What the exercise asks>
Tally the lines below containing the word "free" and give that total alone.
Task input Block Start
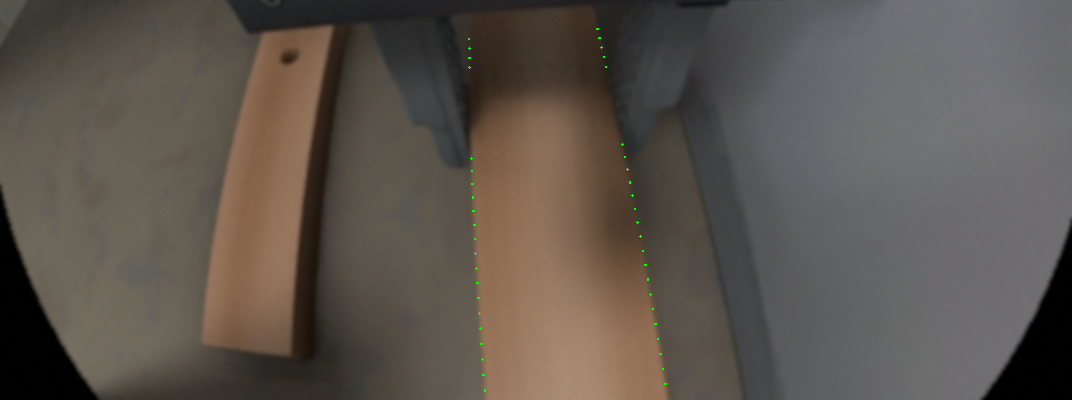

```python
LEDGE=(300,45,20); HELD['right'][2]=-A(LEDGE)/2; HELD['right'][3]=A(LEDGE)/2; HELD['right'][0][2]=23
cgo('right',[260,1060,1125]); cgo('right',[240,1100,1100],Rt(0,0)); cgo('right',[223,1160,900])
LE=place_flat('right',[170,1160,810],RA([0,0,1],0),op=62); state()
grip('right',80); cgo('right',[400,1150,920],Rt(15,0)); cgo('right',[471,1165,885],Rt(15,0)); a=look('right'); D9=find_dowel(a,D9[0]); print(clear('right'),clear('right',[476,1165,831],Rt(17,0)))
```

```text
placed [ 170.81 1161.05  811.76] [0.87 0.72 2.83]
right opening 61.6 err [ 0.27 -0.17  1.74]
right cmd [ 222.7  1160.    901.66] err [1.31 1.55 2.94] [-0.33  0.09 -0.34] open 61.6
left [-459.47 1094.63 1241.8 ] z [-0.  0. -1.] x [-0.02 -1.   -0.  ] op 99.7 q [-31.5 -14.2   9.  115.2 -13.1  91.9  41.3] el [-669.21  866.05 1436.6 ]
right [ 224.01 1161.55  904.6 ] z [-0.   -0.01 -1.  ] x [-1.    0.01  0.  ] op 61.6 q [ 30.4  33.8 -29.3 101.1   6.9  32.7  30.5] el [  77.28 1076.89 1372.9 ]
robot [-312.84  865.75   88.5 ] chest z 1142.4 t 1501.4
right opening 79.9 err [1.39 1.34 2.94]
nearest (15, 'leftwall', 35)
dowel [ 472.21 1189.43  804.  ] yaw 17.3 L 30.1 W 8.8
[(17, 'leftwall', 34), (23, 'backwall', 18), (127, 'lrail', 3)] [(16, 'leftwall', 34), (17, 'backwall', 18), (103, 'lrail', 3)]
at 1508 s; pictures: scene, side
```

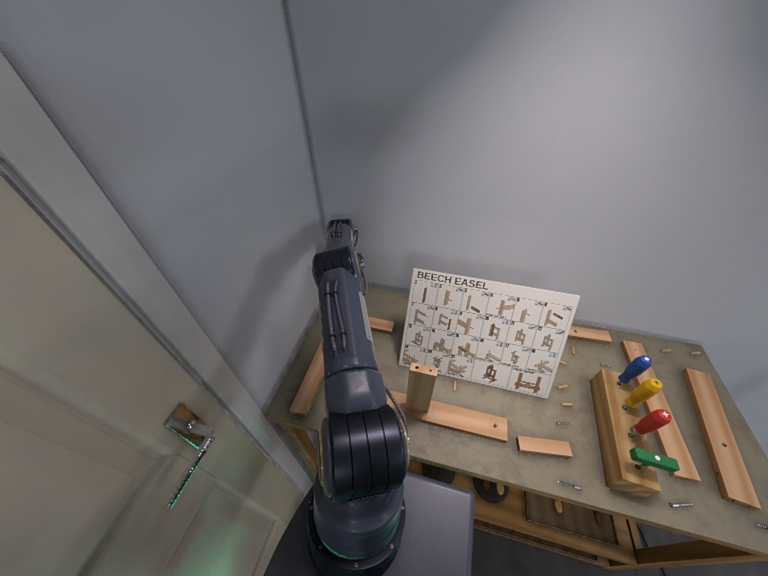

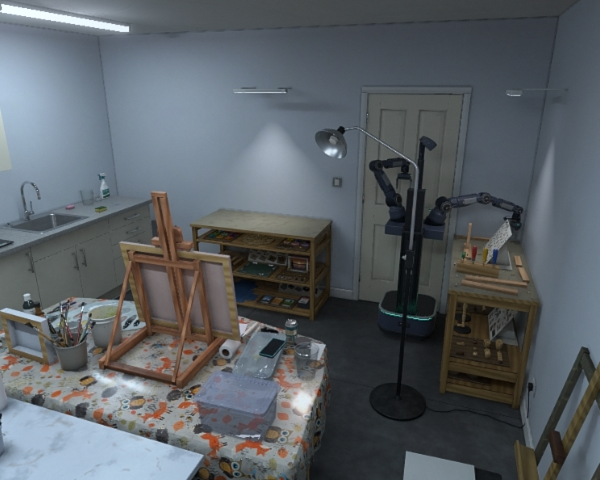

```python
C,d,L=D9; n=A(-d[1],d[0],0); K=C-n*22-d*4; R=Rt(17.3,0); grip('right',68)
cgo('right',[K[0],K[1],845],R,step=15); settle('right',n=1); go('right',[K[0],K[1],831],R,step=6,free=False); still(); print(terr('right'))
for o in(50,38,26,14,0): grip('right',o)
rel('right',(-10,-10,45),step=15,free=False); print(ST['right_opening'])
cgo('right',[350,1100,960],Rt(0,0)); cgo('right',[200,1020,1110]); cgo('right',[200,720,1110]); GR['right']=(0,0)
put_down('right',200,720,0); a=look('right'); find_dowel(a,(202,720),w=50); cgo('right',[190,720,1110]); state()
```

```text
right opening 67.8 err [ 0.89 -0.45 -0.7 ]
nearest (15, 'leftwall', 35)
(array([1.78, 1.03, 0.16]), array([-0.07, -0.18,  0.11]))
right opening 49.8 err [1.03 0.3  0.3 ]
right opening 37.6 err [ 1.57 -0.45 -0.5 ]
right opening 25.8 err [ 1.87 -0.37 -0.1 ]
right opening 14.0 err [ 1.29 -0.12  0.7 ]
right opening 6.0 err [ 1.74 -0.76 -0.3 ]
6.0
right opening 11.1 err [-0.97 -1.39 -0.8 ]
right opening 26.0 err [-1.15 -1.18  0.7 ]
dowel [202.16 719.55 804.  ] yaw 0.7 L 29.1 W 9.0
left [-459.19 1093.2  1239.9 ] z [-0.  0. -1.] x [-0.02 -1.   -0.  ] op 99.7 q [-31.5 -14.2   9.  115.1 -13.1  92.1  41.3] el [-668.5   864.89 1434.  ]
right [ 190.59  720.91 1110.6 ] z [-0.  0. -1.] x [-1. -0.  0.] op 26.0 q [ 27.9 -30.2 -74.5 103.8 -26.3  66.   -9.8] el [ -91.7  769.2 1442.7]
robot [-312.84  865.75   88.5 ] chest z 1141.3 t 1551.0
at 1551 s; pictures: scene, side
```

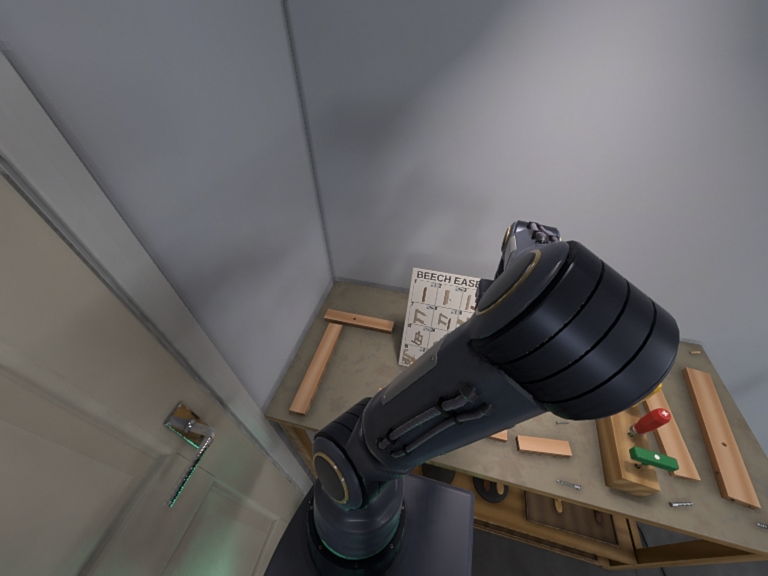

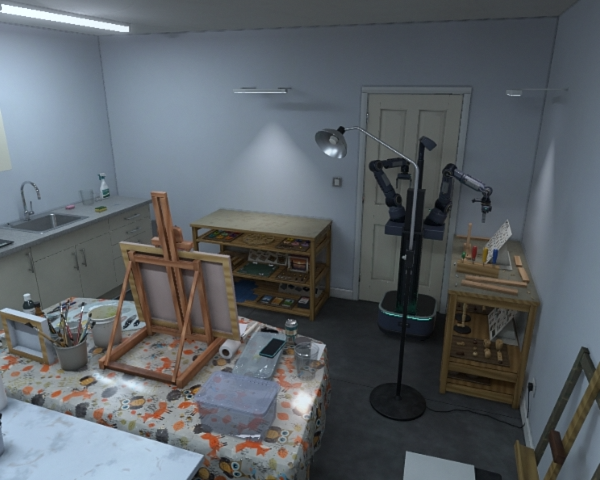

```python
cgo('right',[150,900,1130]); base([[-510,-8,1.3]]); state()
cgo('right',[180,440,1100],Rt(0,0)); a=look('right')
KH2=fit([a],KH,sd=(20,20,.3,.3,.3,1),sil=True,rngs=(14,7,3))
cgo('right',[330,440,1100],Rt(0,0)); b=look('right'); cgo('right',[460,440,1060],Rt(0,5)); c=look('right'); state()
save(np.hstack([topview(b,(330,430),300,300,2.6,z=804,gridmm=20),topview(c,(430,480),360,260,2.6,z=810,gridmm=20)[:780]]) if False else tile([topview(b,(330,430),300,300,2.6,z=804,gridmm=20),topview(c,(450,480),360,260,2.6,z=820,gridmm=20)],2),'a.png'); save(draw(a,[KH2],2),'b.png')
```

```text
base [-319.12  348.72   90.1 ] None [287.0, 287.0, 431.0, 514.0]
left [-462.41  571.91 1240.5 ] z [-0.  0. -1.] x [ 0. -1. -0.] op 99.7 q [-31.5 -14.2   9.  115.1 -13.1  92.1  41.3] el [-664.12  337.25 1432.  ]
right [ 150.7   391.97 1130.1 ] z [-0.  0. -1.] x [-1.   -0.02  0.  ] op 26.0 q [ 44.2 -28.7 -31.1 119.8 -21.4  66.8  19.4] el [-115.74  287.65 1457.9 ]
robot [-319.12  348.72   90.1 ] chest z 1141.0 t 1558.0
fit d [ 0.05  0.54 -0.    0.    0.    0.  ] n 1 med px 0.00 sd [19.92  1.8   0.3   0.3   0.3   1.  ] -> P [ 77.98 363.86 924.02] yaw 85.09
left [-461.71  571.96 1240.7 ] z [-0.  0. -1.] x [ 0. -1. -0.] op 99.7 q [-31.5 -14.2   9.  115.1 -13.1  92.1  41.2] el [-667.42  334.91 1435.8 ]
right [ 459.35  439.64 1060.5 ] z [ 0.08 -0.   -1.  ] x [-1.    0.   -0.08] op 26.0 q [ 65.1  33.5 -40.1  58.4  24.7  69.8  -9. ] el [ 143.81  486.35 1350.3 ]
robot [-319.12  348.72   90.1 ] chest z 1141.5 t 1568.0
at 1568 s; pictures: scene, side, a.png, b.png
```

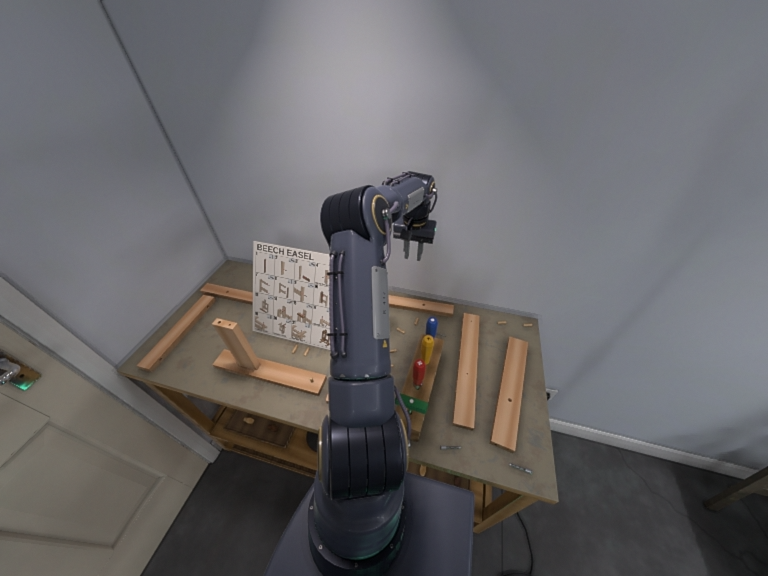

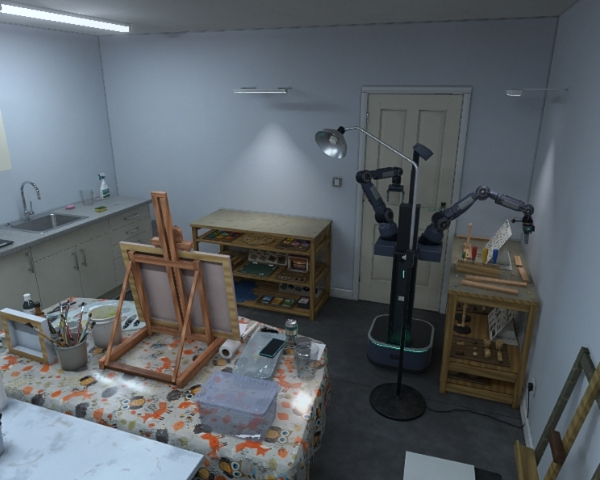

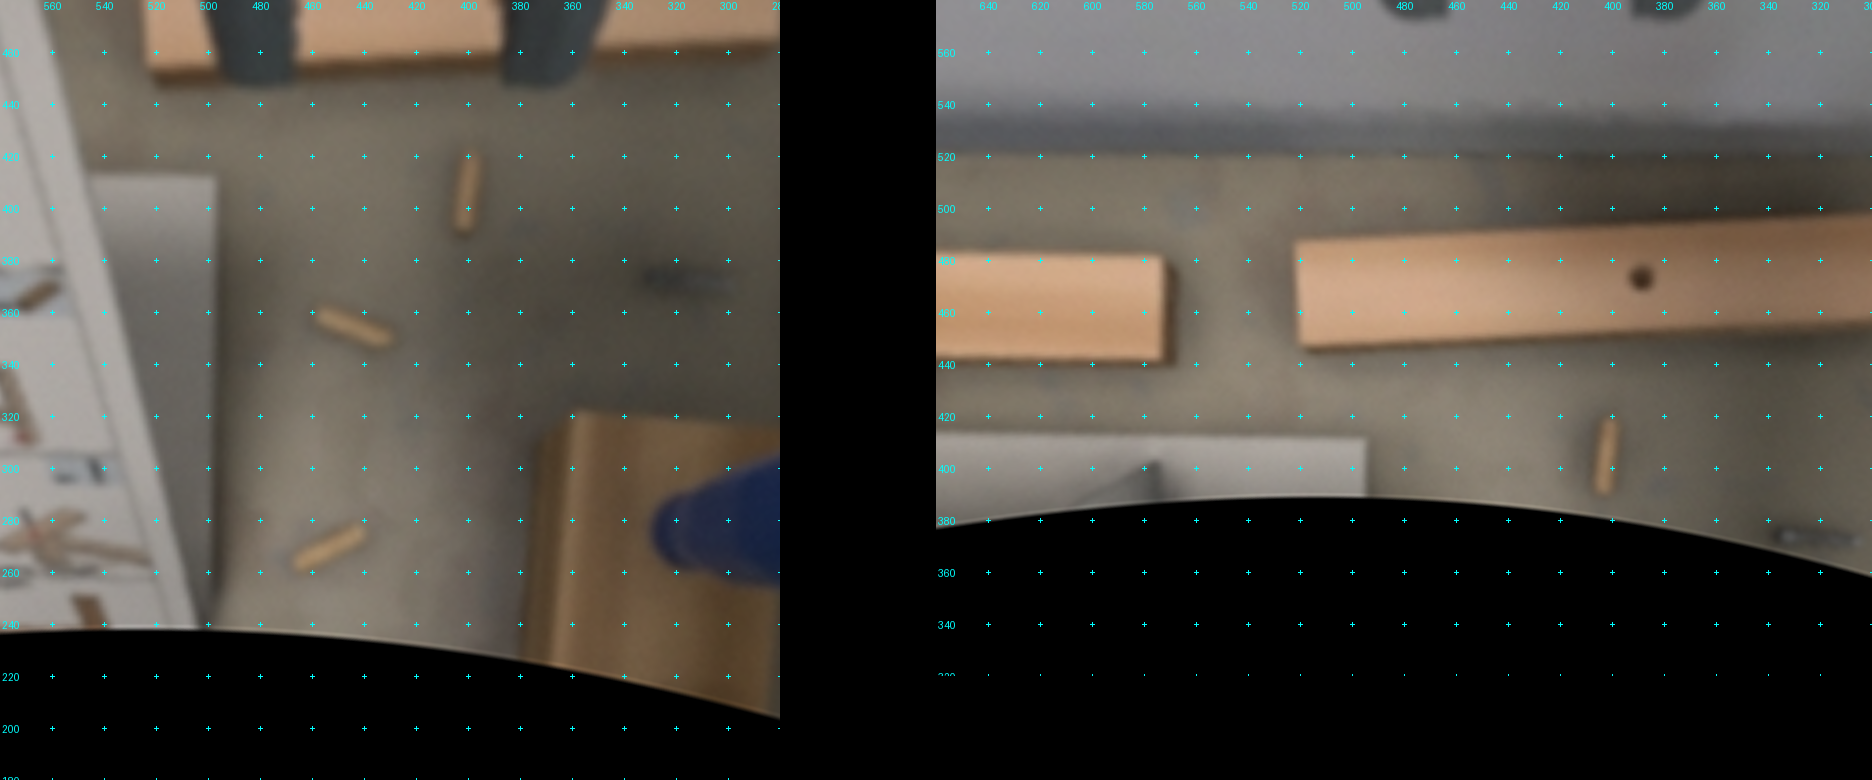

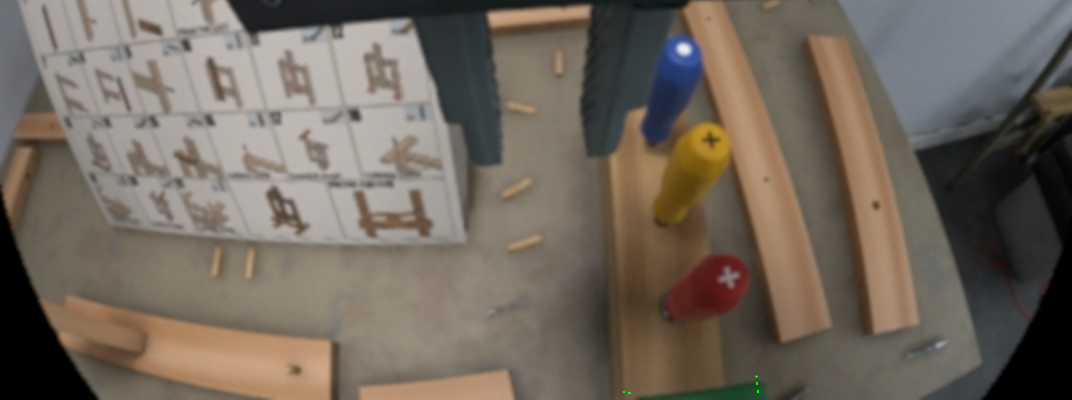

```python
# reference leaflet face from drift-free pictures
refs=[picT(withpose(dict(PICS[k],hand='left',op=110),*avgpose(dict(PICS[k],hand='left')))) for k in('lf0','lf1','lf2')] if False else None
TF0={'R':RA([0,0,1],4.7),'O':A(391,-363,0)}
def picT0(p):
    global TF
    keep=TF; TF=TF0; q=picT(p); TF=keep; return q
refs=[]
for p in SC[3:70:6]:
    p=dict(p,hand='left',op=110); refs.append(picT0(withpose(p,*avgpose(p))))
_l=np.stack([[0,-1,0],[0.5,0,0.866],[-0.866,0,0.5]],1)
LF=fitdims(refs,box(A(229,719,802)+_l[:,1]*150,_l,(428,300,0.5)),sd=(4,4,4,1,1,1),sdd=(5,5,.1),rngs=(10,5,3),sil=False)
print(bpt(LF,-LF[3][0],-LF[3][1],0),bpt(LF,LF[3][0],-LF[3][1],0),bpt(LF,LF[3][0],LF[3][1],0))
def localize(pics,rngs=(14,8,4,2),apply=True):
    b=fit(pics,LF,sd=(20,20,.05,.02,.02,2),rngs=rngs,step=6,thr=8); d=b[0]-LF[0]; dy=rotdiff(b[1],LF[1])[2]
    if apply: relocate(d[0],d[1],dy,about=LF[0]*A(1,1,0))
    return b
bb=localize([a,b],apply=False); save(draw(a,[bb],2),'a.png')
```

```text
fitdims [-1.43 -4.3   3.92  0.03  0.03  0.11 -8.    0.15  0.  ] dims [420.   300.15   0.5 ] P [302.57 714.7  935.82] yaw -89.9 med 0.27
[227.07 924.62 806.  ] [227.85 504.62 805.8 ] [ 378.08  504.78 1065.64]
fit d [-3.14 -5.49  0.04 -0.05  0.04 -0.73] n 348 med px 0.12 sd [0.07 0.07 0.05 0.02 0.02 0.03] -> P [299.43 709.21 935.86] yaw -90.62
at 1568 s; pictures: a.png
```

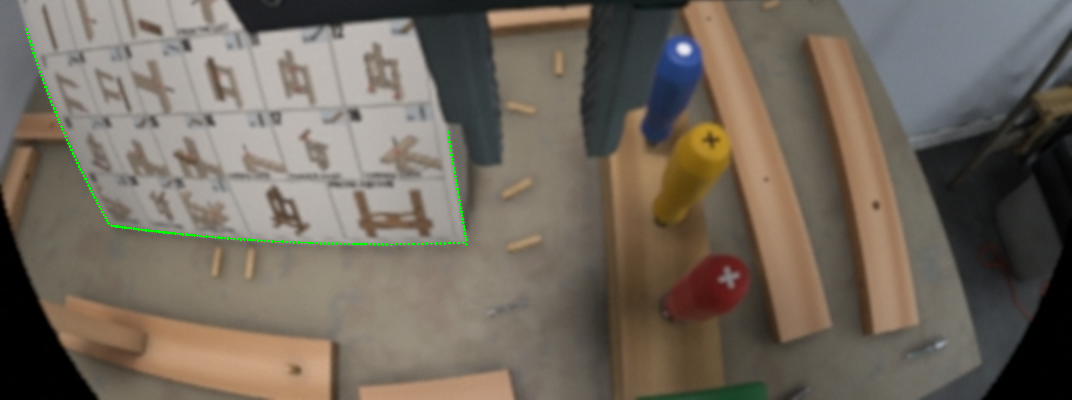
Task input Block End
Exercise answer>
3